The article considers an improved method for measuring the ultrasonic wave attenuation coefficient in objects made of materials with a heterogeneous structure under the conditions of unilateral access to objects. The method is primarily aimed at assessing the structural condition of critical bulky objects made of concrete, cast iron, and other intricately structured materials with a view to prevent possible accidents and disasters. The ultrasonic wave attenuation coefficient is determined by processing the realizations of structural noise resulting from the reflection of a probing signal from numerous heterogeneities in the object. The article suggests an improved algorithm for processing the realizations of structural noise, the use of which makes it possible to obtain better accuracy of measurements, to expand the applicability limits of the method, and to simplify the received signals processing procedure. Matters concerned with optimizing the probing signal parameters and the transducer characteristics are studied.

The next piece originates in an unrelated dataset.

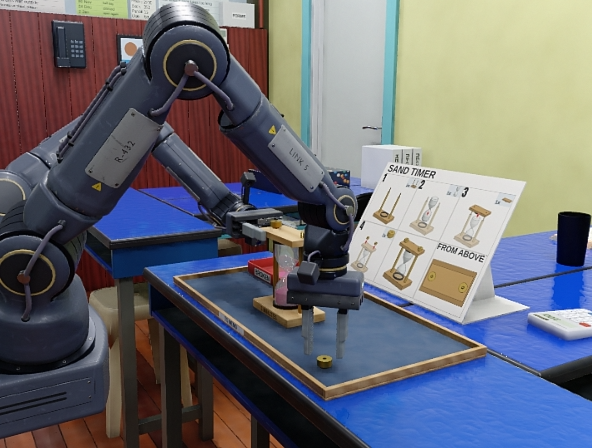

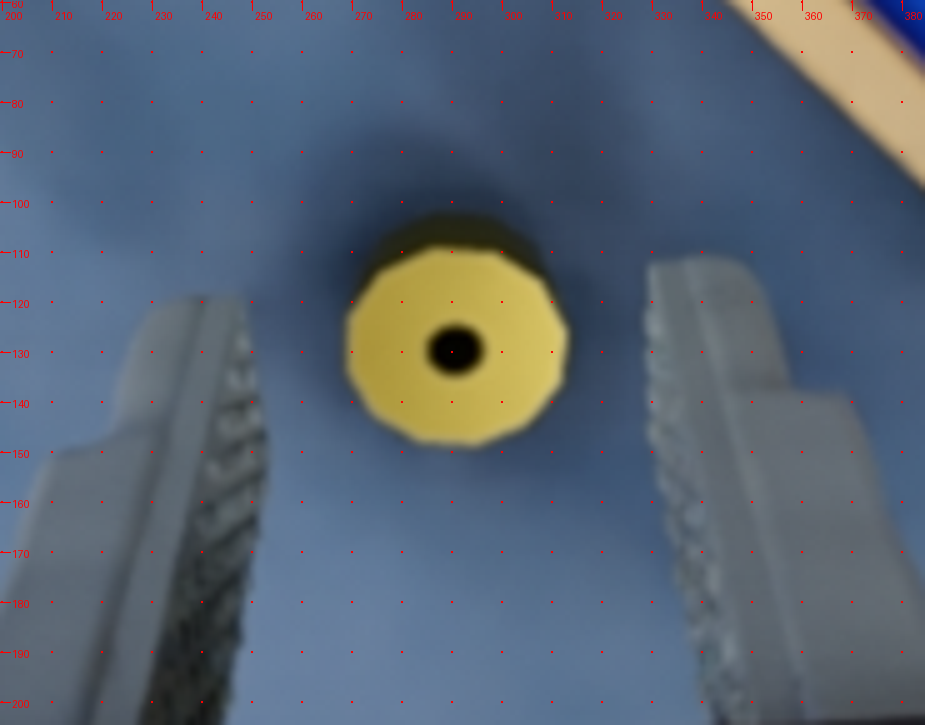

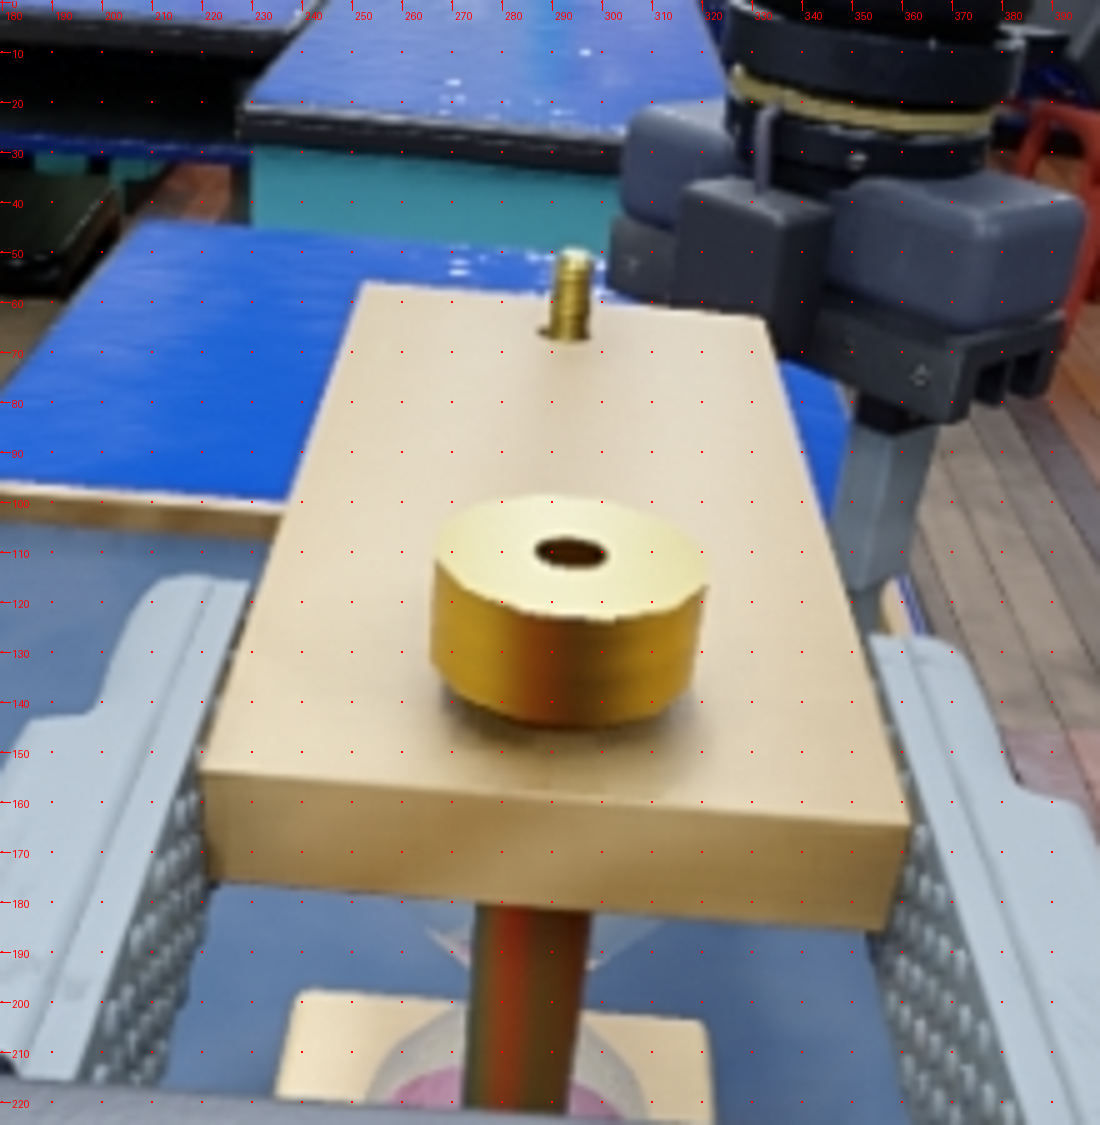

A number of experiments were carried out for checking the efficiency of the proposed method and of the new algorithm for processing structural noise realizations. Measurements of the longitudinal ultrasonic wave attenuation coefficient in a specially fabricated concrete block were carried out. The measurements were carried out using two methods: the classic shadow method and the proposed method based on processing the structural noise realizations. The experiments showed good results: the measurement accuracy has been improved by almost 10 times compared with the previous version of the proposed method. The most appropriate application field of the proposed method is monitoring the structural state of critical bulky objects made of materials with a heterogeneous structure like dams and bridge supports under the conditions in which it is impossible to apply other ultrasonic non-destructive testing methods, e.g., those based on ultrasonic wave velocity measurements.